Теперь, Бог даст, финал не скоро, и авторство в этой надежде принадлежит не только блестящему хирургу Яну Мойсюку, который делал операцию, но и, конечно, Нине.

Итак: любовница, жена, друг, медсестра, сиделка, нянька, кормилица и водитель транспортного средства "Жигули" - что еще надо интеллигентному человеку, да к тому же поэту! Я верю, что и я живу с такой женщиной, что она меня не бросит в случае чего...

А они... Они недавно повенчались. Они и там хотят быть вместе.

Давай, Нина, улыбайся! Еще и еще. Опять и опять. Давай! Птичку помнишь, смешную такую? Ну! Давай!

Перенесемся обратно в тот год, когда мы бегаем как угорелые в поисках наблюдений по всем присутственным местам города. Это охота и спорт, это азарт. Благодаря наблюдениям автор, например, чувствует себя на курсе гораздо увереннее. Он шлепает этих наблюдений по четыре-пять на каждом занятии, и некоторые оказываются смешными и удачными, но вершиной этой наблюдательской деятельности является его открытие, что далеко бегать не надо, можно показывать то, что буквально под боком. Абитуриенты, поступающие в тот же театральный вуз, оказываются просто-таки золотой жилой для смышленого студента. Характеров, типажей - море, и из этого неисчерпаемого источника с тех пор утоляют жажду многие учащиеся театральных вузов.

Действительно, зачем далеко ходить, возьмем Китай, как говорил один чиновник управления культуры.

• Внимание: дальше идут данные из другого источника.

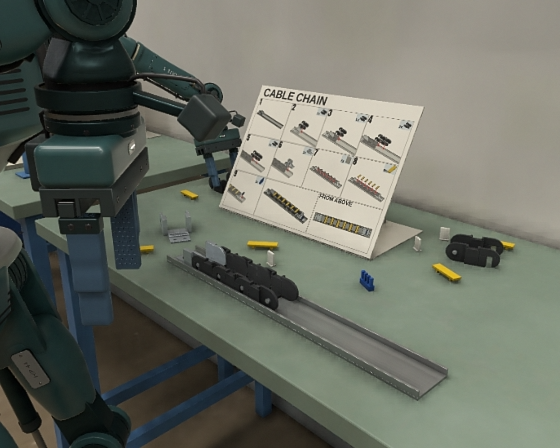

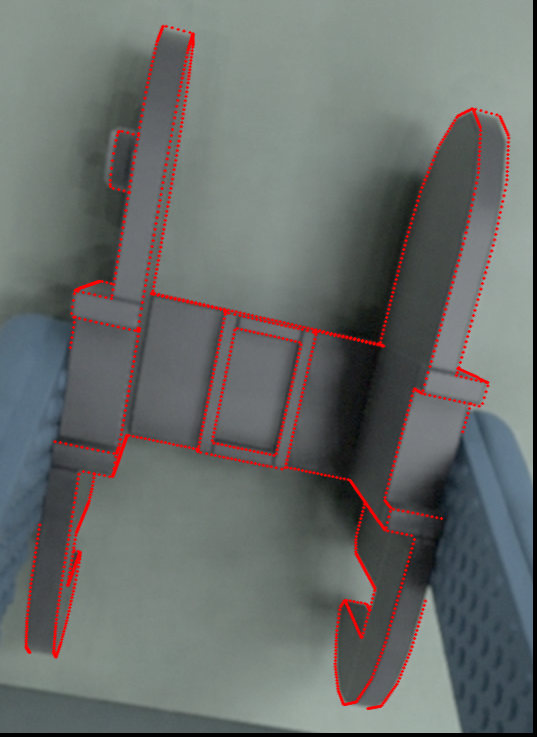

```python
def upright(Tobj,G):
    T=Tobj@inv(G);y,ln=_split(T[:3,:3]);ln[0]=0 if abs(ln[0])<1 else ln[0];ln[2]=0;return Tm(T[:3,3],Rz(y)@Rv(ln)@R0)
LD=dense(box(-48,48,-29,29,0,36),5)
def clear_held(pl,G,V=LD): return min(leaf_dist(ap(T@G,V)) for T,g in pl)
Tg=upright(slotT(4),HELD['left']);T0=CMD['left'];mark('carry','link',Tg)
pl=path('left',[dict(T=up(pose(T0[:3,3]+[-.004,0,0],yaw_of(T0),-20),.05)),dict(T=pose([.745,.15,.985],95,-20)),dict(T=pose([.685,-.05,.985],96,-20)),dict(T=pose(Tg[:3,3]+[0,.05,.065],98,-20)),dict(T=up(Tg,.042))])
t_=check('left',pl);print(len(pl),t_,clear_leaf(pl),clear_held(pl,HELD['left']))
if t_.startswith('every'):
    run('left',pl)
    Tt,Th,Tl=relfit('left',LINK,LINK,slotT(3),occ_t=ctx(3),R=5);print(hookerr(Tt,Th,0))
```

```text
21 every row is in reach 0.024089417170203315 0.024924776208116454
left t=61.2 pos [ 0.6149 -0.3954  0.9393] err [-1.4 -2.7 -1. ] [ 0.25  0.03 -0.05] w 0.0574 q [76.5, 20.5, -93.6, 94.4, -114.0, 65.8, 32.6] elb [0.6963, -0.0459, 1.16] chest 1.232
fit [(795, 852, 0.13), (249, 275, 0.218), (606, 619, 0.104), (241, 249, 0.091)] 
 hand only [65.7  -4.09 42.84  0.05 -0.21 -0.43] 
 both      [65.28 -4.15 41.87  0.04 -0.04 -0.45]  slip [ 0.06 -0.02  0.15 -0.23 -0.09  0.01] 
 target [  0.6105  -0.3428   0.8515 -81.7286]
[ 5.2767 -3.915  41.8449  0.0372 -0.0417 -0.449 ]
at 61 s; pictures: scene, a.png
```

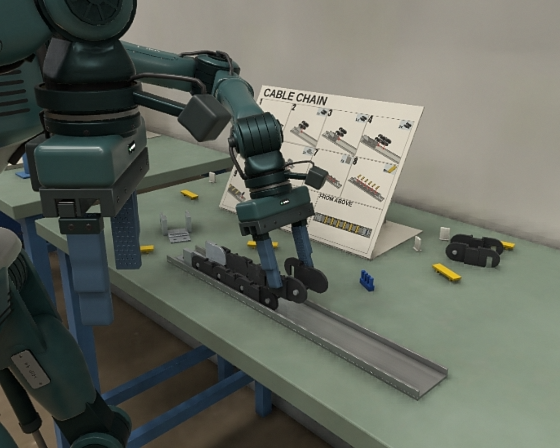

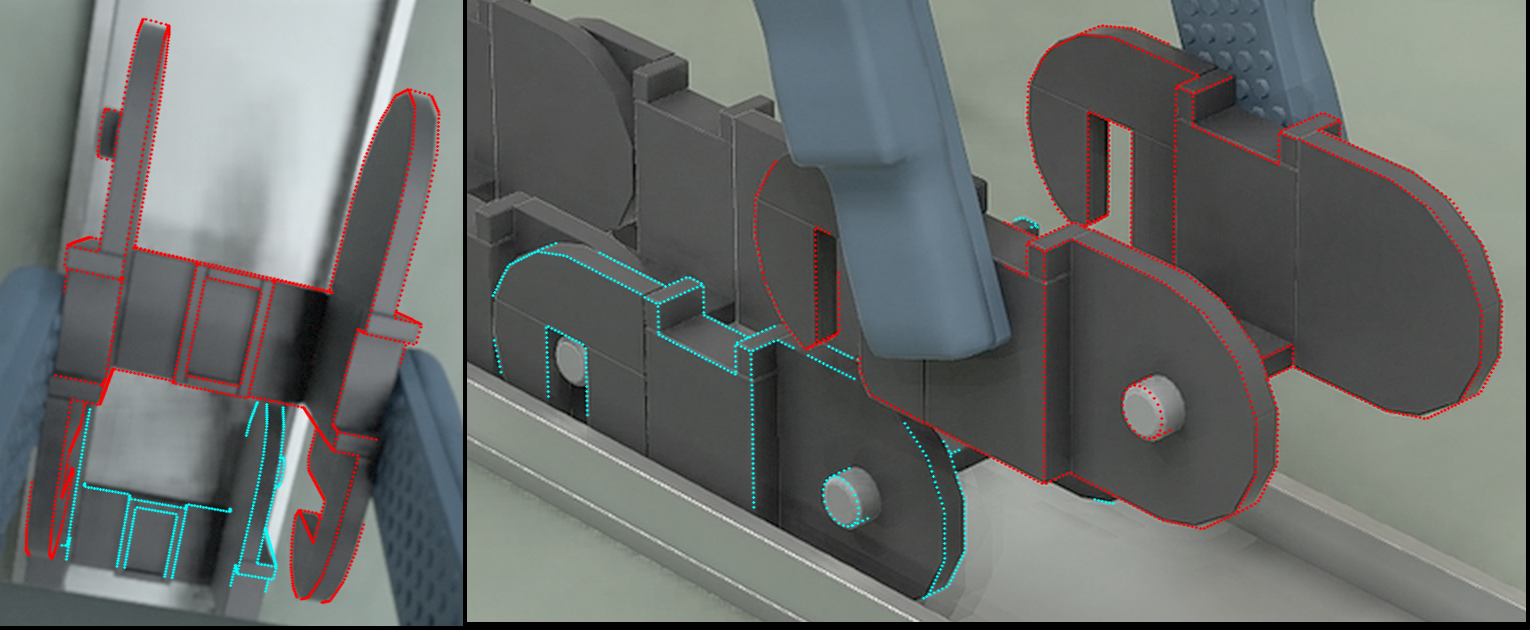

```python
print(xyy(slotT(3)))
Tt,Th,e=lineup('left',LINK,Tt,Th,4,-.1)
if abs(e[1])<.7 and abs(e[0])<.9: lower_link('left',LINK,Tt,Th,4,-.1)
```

Еще одно открытие было у "наблюдательного" второкурсника: в Щукинском училище работал оформителем учебной сцены Николай Дмитриевич Берсенев. Он всегда ходил в одном и том же синем рабочем халате и черном берете, лихо сдвинутом набок. Но ходил, как ректор или как лорд. Нет, все-таки как ректор, но ректор всего, что живет, как начальник землетрясения, ходил Николай Дмитриевич по училищу. К тому же он разговаривал густым, прокуренным басом, плохо выговаривал буквы "с", "ц" и "з" и ко всем студентам и выбранной ими профессии относился с ярко выраженным сарказмом, переходящим иногда в презрение. Приехавших из Риги Пярна, Галкина и меня он называл не иначе как "погаными латышскими стрелками, которые помогли Ленину в восемнадцатом году". А иногда для разнообразия - "латышскими недобитками"

и "фашистскими прихвостнями". Если хотя бы двое из нас стояли и курили перед входом, он подходил к нам с важностью члена комитета по Нобелевским премиям и, держа в зубах изжеванную папиросу, как сигару ценой в десять долларов за штуку, брезгливо спрашивал: "Ну, что, латышские стрелки, просрали Россию?!" А потом вальяжно просил прикурить, давая этим понять, что он нас простил.